Existing flexible robots are either soft (made of rubbery elastic elements), which makes them safe, or hard (made of rigid support structures), which makes them able to lift heavy loads. The team supported by this award seeks to create a new kind of semi-soft robot that leverage the benefits of both paradigms. The researchers will pursue fundamental research to provide needed knowledge in the design and control of robots with internal skeletons that can transition from liquid to solid metal.
A semi-soft robot will be able to compress itself to pass through small openings, and then stiffen beyond, to manipulate its environment. Such a robot has the potential to benefit the U.S. economy and society with broad applications in infrastructure, manufacturing, disaster response, and medicine. This research involves several disciplines including mechanical engineering, mathematical modeling, control theory, computer science, and robot motion planning.

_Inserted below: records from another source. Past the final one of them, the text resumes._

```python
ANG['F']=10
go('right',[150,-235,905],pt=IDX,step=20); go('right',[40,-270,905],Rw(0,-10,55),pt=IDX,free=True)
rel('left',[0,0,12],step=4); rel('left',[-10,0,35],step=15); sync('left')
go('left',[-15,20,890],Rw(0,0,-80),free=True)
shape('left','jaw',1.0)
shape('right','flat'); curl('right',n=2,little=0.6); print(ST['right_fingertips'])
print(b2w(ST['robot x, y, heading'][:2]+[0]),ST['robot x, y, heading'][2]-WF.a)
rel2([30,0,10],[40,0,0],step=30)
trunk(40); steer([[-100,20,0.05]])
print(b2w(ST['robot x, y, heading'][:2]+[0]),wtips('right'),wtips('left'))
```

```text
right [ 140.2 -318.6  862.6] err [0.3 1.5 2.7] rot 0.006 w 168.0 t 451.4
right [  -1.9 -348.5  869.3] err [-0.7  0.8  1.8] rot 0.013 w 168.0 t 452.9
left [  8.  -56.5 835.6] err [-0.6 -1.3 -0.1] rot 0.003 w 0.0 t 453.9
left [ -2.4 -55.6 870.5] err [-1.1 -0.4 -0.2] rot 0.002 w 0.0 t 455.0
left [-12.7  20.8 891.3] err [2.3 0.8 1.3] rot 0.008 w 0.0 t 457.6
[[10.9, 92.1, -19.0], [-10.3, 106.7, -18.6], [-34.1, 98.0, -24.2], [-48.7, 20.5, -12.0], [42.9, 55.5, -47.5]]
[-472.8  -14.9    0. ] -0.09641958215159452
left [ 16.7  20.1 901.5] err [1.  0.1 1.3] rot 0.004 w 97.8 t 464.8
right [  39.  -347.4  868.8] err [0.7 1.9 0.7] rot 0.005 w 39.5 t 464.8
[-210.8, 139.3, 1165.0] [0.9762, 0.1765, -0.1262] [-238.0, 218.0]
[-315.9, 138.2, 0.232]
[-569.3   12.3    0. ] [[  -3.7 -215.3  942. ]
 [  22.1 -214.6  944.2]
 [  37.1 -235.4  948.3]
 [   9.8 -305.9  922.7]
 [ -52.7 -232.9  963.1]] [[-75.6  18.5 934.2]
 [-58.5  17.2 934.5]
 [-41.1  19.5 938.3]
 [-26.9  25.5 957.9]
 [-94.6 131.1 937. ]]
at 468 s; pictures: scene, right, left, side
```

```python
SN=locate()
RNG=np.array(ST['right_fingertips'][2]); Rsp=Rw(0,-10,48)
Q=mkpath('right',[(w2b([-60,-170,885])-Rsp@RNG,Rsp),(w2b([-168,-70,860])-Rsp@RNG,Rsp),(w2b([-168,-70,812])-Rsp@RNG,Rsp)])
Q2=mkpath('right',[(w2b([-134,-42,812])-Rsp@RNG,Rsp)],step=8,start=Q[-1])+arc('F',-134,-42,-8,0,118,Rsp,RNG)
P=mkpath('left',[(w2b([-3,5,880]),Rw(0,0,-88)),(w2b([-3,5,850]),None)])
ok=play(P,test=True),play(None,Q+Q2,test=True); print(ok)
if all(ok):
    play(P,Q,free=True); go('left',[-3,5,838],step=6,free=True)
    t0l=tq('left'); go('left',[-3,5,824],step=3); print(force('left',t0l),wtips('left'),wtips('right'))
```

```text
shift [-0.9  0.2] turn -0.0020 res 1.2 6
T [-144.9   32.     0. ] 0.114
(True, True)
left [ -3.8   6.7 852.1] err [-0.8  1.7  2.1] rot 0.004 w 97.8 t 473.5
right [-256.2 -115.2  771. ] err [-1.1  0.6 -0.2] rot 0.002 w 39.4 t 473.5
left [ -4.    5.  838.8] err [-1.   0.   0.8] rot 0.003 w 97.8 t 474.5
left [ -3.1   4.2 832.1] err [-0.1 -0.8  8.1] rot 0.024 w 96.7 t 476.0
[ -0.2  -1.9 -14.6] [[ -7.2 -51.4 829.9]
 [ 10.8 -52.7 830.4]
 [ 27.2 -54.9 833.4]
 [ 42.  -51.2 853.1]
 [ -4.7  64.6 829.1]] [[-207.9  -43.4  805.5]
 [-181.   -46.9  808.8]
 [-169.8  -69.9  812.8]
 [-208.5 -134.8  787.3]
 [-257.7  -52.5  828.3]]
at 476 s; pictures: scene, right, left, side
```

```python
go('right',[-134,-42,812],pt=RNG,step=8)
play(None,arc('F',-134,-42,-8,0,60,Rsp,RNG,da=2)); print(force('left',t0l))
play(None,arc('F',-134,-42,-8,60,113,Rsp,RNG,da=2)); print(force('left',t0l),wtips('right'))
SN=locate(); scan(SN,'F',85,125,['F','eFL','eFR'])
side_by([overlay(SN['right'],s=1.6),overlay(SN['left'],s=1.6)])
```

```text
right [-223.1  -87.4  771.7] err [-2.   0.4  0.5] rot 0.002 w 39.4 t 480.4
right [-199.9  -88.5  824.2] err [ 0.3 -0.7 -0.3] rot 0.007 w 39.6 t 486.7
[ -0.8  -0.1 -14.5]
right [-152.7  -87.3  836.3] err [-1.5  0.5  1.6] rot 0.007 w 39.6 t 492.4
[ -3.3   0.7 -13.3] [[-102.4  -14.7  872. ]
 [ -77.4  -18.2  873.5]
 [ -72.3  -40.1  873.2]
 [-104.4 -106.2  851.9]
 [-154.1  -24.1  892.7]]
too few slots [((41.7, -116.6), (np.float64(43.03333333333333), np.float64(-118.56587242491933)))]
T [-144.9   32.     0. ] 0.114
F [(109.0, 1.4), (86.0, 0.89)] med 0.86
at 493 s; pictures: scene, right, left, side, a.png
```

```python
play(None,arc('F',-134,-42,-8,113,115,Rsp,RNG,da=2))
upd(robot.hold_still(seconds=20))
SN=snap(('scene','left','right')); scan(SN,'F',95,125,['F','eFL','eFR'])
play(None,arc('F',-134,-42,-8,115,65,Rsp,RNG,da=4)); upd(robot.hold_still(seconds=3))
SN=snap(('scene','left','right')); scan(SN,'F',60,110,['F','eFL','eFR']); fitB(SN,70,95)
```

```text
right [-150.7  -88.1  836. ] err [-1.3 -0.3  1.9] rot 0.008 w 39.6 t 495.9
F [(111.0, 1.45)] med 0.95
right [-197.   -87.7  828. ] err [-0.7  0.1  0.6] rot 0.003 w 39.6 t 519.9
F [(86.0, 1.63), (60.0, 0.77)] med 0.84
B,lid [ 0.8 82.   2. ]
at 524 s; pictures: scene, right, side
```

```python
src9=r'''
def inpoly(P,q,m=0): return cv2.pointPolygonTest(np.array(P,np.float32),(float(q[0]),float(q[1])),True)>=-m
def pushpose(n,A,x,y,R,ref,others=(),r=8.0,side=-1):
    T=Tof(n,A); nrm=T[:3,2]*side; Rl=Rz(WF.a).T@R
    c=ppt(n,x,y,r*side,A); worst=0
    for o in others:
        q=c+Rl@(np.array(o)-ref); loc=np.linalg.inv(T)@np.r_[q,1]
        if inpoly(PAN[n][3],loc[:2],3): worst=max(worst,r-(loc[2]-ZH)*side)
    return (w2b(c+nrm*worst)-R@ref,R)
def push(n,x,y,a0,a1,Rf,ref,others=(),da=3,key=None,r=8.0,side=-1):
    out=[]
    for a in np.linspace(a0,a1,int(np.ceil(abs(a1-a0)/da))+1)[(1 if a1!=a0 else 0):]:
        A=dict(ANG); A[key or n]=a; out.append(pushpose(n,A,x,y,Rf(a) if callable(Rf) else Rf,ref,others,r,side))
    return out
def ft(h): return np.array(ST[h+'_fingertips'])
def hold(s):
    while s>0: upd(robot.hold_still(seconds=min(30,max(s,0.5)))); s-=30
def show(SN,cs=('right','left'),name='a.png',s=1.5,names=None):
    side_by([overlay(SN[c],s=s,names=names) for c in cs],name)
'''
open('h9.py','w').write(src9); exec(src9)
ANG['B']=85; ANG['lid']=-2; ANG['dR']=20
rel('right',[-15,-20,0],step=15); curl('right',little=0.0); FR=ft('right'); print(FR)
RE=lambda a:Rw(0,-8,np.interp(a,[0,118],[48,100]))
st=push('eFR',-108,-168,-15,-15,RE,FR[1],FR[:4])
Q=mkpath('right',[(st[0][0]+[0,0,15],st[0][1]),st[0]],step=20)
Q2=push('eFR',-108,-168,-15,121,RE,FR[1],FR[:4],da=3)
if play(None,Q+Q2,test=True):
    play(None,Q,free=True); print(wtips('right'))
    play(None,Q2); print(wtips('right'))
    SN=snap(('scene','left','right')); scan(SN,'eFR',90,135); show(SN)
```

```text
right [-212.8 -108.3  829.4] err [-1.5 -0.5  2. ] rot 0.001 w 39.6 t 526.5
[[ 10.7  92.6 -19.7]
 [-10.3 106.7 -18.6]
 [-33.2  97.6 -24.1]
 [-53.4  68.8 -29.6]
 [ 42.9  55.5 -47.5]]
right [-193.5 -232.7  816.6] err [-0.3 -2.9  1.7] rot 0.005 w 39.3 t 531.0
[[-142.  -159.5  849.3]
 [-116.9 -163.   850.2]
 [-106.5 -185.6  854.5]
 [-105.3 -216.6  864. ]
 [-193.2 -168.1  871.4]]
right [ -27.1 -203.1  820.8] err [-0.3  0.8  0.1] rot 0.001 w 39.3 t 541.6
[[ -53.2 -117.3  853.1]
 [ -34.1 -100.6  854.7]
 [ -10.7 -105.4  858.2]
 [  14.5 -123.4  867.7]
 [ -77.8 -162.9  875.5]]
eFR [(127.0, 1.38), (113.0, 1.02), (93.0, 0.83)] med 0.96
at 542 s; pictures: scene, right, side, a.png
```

The research approach and associated outreach activities will help to broaden participation of underrepresented groups in robotics and positively impact engineering and computer science education.
Semi-soft robots will possess capabilities beyond existing robot designs via the phase transition of low melting point metal alloys, enabling the robot to control its stiffness from very soft (to deform through narrow openings), to very stiff (so that the robot can lift heavy loads and interact forcefully with its environment). These semi-soft robots will also have curved control tendons, endowing them with the potential to take on more complex shapes than current robots, which use straight control tendons.
However, scientific barriers remain before the potential of effective, controllable semi-soft robots is realized. This research will investigate the integration of the design, modeling, control, and motion planning of semi-soft robots. More specifically, the research team will (1) perform finite element modeling to understand the mechanical properties of a variety of low melting point alloy structure designs and their interaction with curved tendon actuation; (2) develop Cosserat Rod- and machine learning-based mechanical models of the robot; (3) investigate the use of resolved rates and model predictive control; (4) develop fast motion planning algorithms and a user interface that enables safe and accurate supervisory human control of the robot; and (5) validate these systems and concepts in simulated lung surgery.
This award reflects NSF's statutory mission and has been deemed worthy of support through evaluation using the Foundation's intellectual merit and broader impacts review criteria.